No lo sé pero si quieres podríamos ir a revisar.

No, no quiero.

Yo si... ¿Vamos?

¿Estás loca? Mi madre ya debe de haber afilado el hacha para matarme por llegar tan tarde a casa. Por favor, no incrementemos la pena.

—¿Pero qué hay de malo, si después de todo van a matarnos? No tiene sentido no darnos el placer de saber qué se esconde detrás de esa calle cerrada. —opinó Gabriela al mismo tiempo que aceleraba su marcha en dirección a la calle cerrada de la esquina opuesta.

De pronto, un aullido pareció surgir del interior de aquel callejón. No se trataba de un sonido al que algún oído cualquiera esté acostumbrado, sonó profundo pero dulce, como el aullido de un perro, pero con la dulzura característica de un timbre humano. El aire parecía saturado de un nerviosismo inexplicable y cada nuevo aullido fue precedido por un silencio descomunal.

Ok, ok, esto es muy raro. oíste ese sonido, ¿verdad? ¿No te sugiere que tal vez es mejor que nos vayamos de aquí?

¿No será que tienes miedo? Es solo un perro o algo por el estilo.

¡Los perros no aúllan así, Gabriela!

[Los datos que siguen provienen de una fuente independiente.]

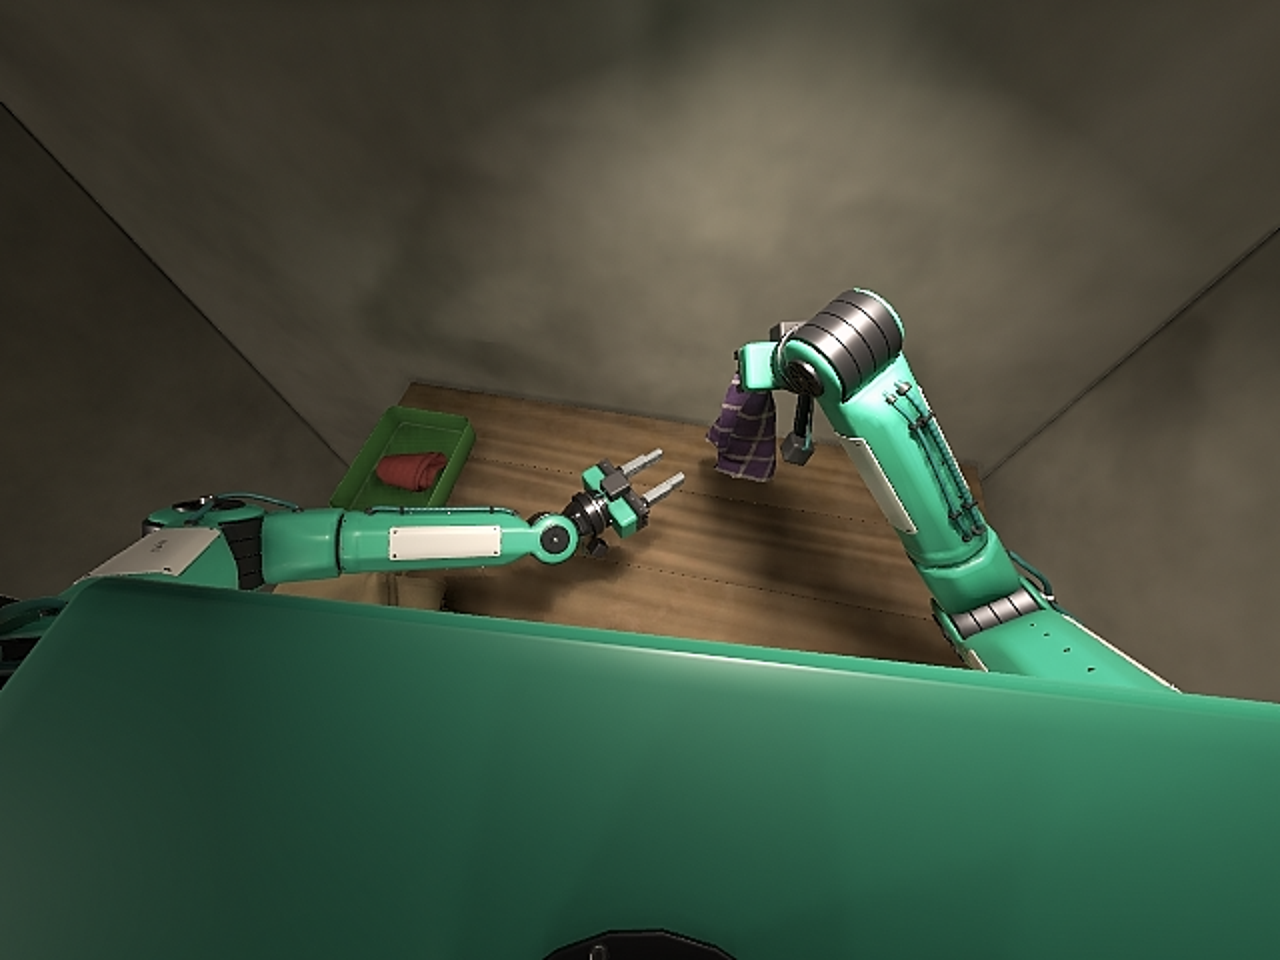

Además, cuando aúlla un perro siempre se oyen los aullidos de otros perros de la cuadra. Ahora, en cambio, por más que esa cosa siga aullando nadie lo acompaña. Eso es muy extraño.

Si, ¿verdad? Es muy extraño. —dijo Gaby seducida por la curiosidad. Sus intenciones nunca eran malas, pero sus limitaciones si. Prácticamente no las poseía. La cosa volvió a aullar.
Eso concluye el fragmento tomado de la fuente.